“If I were starting a Network Marketing company, I would say, what’s a different group of people that want to hear a story about how to succeed with network selling? What words, phrases and images do I use to help them understand what it is I have to offer?”
So opined our friend Seth Godin in an interview with John Fogg this past December (and thanks, gulliver, for bringing this comment to my attention.)
Why a “different” group (than those we have now)?
For one, too many visible people, including big name trainers, practice and teach the kinds of abusive, promise-them-anything kinds of behaviors that cause regular people, plus influential business people like Godin and Calacanis to tell us to our face that we’re low rent at best, and say they’d never even buy from a networker.
(And of course they recognize the recruit recruit approach with its emphasis on the big up-front order, as the fast-cash-grabbing method that it is for too many people doing and teaching it.)

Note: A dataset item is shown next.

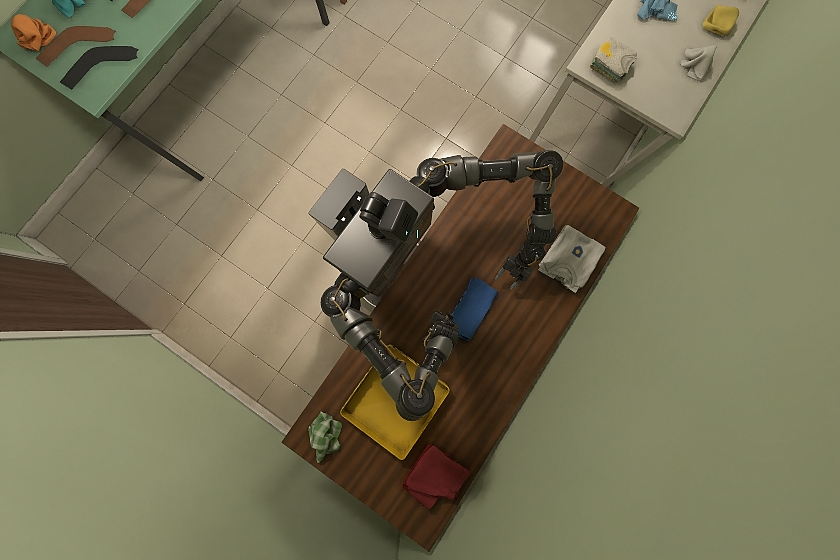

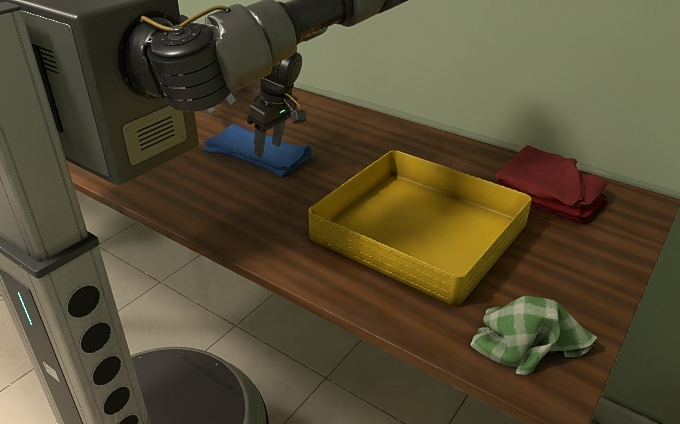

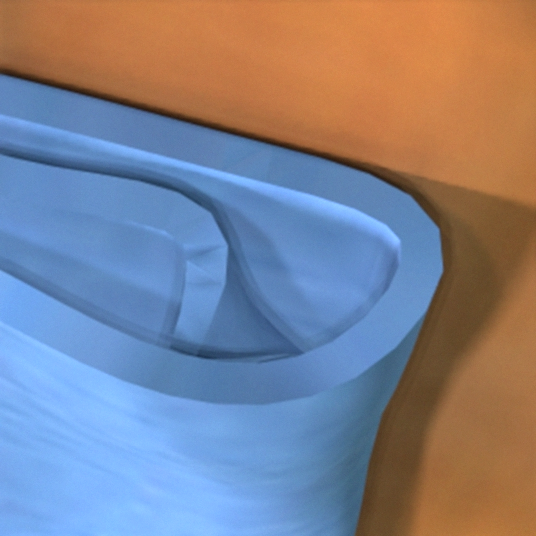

So we wouldn’t want those kinds of practitioners of NM in the new group, would we? So they can’t come.
Second, 95% of those who came in with high hopes of making some desperately needed extra income leave disgusted, confused, broke or more in debt than when they came in.

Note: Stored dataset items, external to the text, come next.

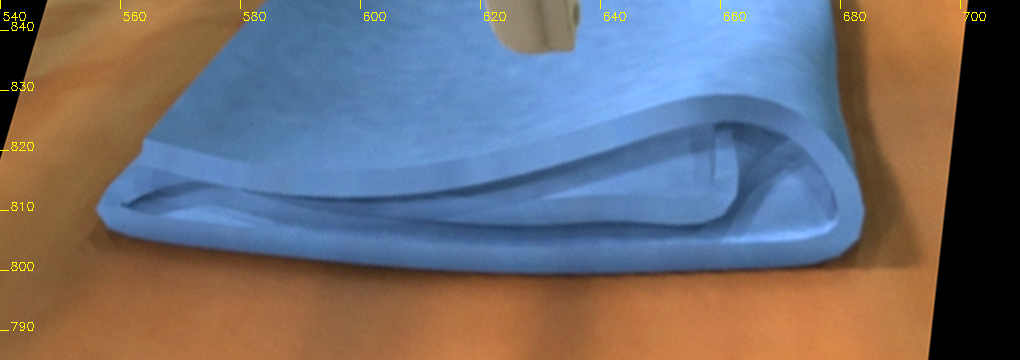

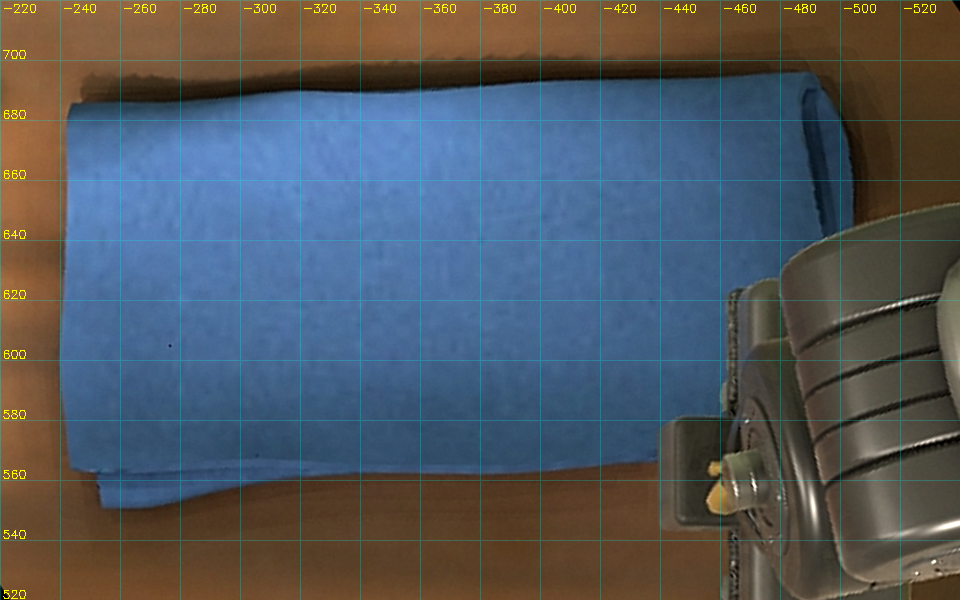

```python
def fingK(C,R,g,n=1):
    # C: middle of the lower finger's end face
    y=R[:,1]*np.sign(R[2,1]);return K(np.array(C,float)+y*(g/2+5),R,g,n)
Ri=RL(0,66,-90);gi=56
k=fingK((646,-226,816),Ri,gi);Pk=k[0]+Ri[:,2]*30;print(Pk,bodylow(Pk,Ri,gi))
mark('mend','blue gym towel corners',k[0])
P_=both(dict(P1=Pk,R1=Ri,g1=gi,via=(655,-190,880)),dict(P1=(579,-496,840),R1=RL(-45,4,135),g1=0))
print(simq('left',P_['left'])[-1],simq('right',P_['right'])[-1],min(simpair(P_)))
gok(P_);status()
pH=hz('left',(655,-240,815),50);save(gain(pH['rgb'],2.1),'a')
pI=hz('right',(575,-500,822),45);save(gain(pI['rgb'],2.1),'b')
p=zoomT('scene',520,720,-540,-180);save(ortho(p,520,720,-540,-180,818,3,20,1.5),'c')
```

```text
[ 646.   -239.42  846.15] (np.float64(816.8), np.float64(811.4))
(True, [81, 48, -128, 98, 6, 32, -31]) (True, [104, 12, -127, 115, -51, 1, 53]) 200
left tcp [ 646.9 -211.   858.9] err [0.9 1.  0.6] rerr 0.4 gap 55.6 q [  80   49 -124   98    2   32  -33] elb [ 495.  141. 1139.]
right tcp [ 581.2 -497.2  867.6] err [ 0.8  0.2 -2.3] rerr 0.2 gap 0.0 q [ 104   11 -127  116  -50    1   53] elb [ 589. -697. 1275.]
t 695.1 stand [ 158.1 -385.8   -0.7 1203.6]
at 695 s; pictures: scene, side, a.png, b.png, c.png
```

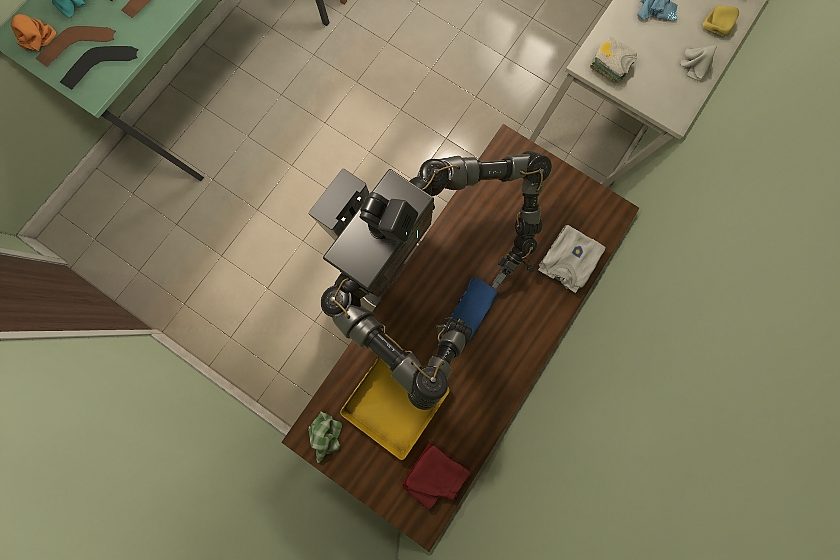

They’ve used up their friends and family, spent their money on systems that mostly benefitted their upline (leads programs, Internet sites, training stuff.) Not happy campers. They join the ever growing biased againsts. Chances are they won’t come back, at least not in big numbers.
So they’re out.
And last, we don’t want to raid anyone’s organization for those that are happy where they are, right?
So that leaves them out.
So who might be in our new and different group?

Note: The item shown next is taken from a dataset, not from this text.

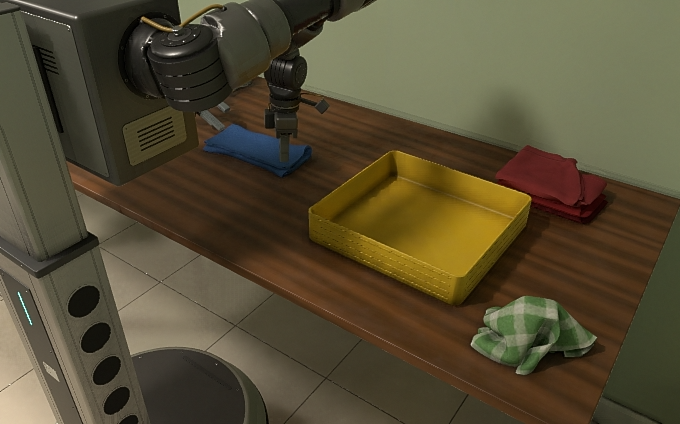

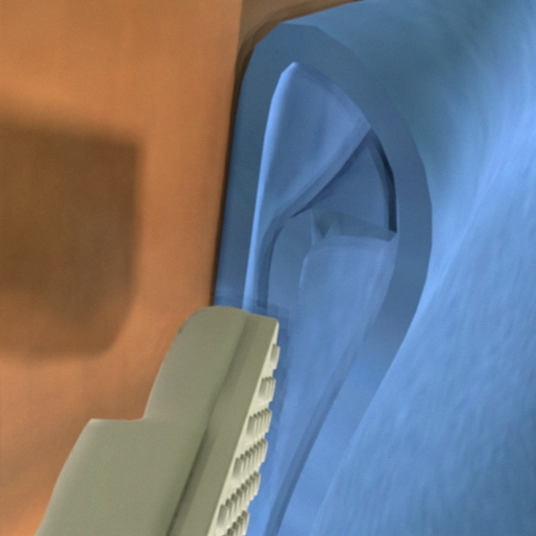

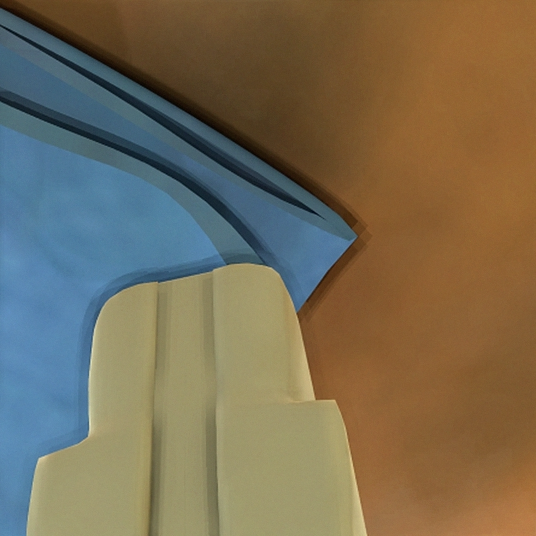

Here’s one that comes to mind: The amateurs, as defined in the previous post:
Those who do something for the love and challenge of it, and who therefore have less conflict of interest because they’re not saying what they say to pay the bills or please someone else (like an upline or adoring spouse they want to impress).
The members of this new group would not join because of any money lure. No. They’d be like hobbyists who don’t treat this “like a business” (if that means doing things you really don’t like just to make money.)
Yes, like hobbyists who squeeze in whatever time they can to do something they are driven to do. The new group I’m talking about forming is NOT in it for the money. Although they’ll of course be happy to bank any. It just isn’t what drives them. Imagine that.